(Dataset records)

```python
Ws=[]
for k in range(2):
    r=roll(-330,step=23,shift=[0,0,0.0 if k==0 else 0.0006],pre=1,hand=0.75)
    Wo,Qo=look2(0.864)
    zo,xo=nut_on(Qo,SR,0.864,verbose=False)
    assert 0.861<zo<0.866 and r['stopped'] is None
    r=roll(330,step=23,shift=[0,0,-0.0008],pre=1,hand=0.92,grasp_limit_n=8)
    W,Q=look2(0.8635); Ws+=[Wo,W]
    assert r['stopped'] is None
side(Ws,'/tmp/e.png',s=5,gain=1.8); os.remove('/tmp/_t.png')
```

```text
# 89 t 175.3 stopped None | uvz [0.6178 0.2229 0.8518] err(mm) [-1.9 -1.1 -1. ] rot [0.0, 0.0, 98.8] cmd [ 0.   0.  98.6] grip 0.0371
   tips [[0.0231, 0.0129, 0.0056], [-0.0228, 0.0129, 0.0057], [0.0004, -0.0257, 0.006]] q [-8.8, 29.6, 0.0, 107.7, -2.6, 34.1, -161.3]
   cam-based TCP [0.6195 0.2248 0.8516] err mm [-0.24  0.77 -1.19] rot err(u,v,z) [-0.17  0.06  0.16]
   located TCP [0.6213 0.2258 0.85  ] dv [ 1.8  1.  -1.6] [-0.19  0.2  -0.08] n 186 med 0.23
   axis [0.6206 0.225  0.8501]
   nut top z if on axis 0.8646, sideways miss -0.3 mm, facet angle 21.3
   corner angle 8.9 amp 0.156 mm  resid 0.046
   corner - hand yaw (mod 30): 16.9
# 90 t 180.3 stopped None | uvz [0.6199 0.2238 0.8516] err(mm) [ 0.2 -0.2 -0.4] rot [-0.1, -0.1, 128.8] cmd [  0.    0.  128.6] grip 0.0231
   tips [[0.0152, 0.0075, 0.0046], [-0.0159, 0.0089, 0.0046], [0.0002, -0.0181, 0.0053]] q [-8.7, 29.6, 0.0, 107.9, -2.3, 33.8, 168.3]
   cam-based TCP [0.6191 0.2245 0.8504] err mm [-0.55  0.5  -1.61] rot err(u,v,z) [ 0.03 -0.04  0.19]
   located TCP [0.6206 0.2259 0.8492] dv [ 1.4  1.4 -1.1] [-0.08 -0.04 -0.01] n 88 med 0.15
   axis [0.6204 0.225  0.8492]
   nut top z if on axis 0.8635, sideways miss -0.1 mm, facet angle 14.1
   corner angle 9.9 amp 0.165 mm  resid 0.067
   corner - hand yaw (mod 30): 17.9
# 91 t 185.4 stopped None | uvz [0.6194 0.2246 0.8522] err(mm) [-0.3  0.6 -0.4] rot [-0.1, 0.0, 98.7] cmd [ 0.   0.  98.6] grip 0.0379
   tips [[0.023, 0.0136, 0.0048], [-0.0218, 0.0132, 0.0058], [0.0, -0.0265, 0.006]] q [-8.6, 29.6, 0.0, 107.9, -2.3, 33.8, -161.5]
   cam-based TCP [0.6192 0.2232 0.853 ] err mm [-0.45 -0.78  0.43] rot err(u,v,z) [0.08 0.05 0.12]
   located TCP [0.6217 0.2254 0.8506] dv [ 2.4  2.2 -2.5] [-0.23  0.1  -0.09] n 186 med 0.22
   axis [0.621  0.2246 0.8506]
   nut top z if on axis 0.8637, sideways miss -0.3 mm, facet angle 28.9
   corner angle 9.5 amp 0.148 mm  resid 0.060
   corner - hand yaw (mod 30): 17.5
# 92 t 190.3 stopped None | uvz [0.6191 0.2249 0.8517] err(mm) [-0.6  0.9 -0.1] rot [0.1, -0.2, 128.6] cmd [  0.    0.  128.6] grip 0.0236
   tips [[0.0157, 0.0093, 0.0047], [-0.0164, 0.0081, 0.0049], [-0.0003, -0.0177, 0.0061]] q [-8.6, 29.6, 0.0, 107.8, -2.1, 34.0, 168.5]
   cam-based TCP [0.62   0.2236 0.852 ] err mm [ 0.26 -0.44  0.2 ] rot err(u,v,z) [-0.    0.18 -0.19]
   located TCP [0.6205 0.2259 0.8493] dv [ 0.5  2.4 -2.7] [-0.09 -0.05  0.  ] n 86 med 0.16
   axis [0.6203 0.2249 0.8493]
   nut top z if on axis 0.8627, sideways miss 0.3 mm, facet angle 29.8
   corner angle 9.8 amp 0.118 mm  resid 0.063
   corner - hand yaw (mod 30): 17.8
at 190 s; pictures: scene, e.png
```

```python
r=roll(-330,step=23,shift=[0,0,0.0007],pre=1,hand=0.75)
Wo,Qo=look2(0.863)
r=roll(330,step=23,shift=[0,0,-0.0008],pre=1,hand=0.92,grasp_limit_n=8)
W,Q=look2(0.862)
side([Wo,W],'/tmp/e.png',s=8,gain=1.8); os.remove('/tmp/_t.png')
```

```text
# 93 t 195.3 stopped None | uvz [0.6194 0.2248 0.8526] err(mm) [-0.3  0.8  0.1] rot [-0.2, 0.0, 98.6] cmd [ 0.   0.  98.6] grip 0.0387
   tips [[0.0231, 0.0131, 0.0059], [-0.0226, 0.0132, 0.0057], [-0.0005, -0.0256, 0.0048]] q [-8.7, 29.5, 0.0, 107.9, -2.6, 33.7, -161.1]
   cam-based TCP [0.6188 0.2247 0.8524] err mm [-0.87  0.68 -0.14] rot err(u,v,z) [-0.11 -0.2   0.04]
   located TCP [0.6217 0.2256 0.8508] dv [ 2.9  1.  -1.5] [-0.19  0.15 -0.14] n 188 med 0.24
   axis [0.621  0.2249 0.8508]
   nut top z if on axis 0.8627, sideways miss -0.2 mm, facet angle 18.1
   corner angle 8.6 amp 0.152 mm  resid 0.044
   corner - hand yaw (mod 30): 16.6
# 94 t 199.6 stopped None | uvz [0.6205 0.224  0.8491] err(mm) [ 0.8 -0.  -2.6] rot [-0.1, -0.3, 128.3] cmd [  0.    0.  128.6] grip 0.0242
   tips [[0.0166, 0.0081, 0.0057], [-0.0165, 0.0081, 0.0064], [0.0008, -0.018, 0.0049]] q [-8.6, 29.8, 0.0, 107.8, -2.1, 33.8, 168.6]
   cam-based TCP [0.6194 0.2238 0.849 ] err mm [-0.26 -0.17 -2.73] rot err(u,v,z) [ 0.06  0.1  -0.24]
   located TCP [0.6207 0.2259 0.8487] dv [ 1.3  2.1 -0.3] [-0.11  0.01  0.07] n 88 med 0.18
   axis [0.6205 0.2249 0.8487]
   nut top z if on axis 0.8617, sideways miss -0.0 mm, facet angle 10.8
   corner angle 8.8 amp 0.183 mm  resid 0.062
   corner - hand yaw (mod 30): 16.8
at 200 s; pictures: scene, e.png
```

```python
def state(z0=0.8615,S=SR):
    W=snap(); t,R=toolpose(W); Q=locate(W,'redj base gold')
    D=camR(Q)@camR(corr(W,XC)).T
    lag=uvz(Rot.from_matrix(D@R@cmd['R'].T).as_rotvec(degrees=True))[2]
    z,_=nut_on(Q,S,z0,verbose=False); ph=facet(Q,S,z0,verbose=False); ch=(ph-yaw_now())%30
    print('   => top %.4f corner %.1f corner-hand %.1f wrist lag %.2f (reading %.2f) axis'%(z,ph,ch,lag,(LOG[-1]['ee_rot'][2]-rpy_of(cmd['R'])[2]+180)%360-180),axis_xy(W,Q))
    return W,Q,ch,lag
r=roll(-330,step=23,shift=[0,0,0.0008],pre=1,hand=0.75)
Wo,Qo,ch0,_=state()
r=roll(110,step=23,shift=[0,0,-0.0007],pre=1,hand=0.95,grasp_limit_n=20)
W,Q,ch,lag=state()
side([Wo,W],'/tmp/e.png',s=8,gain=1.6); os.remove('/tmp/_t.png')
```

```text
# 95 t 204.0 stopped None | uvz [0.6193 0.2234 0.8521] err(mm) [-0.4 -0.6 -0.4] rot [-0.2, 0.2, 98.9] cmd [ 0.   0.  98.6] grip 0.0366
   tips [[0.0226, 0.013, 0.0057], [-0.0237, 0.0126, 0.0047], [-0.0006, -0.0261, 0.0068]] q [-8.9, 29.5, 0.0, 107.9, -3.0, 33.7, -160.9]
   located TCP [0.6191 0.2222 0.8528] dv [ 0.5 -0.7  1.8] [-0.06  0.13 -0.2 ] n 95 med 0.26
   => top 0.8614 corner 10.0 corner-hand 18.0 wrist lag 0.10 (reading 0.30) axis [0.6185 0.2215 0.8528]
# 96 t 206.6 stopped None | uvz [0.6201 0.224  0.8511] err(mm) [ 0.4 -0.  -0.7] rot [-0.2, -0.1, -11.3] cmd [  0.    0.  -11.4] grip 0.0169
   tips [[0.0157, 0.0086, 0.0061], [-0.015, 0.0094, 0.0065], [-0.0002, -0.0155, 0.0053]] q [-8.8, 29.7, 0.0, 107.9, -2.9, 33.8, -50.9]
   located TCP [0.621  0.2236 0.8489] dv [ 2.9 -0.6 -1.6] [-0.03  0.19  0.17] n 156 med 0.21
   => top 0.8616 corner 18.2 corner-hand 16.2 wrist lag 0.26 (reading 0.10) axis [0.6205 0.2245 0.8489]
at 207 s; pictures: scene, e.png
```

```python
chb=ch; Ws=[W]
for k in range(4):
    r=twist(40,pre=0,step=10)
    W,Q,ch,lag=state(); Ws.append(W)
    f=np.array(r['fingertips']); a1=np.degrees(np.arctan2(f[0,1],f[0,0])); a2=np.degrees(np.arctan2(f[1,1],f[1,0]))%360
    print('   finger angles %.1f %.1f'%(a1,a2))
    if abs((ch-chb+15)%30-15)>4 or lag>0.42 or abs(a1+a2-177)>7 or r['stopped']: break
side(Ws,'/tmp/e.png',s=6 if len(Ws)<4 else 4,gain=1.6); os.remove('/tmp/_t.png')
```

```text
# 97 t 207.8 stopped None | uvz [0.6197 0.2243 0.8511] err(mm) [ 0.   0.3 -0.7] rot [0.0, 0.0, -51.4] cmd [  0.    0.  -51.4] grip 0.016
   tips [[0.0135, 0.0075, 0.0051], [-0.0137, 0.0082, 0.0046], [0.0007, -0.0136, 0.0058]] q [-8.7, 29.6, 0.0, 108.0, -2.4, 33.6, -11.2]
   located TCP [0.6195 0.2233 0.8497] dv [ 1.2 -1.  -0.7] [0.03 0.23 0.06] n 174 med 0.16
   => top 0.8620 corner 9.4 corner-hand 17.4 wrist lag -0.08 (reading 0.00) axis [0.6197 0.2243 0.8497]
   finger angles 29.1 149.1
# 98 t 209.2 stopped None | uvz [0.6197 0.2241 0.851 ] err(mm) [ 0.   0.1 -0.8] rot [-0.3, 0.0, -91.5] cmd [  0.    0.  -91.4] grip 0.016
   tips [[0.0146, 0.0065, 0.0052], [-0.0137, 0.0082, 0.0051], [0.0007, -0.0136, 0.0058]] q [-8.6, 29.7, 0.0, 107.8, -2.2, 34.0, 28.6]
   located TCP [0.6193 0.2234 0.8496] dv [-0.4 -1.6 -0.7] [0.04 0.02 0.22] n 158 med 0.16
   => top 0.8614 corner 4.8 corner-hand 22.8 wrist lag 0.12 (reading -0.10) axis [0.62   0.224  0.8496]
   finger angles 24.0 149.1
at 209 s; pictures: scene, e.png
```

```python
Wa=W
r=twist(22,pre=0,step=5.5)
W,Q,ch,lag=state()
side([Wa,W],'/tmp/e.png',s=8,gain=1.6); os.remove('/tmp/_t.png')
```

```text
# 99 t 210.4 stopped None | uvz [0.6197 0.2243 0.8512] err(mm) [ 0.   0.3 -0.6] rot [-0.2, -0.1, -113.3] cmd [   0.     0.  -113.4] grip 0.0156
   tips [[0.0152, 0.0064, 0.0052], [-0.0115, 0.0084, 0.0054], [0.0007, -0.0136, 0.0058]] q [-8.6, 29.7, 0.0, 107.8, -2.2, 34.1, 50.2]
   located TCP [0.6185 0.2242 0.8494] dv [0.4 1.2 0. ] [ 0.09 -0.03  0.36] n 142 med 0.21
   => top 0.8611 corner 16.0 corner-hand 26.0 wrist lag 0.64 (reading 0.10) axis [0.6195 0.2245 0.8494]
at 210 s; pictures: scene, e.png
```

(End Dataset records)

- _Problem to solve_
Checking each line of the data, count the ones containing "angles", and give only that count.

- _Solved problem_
3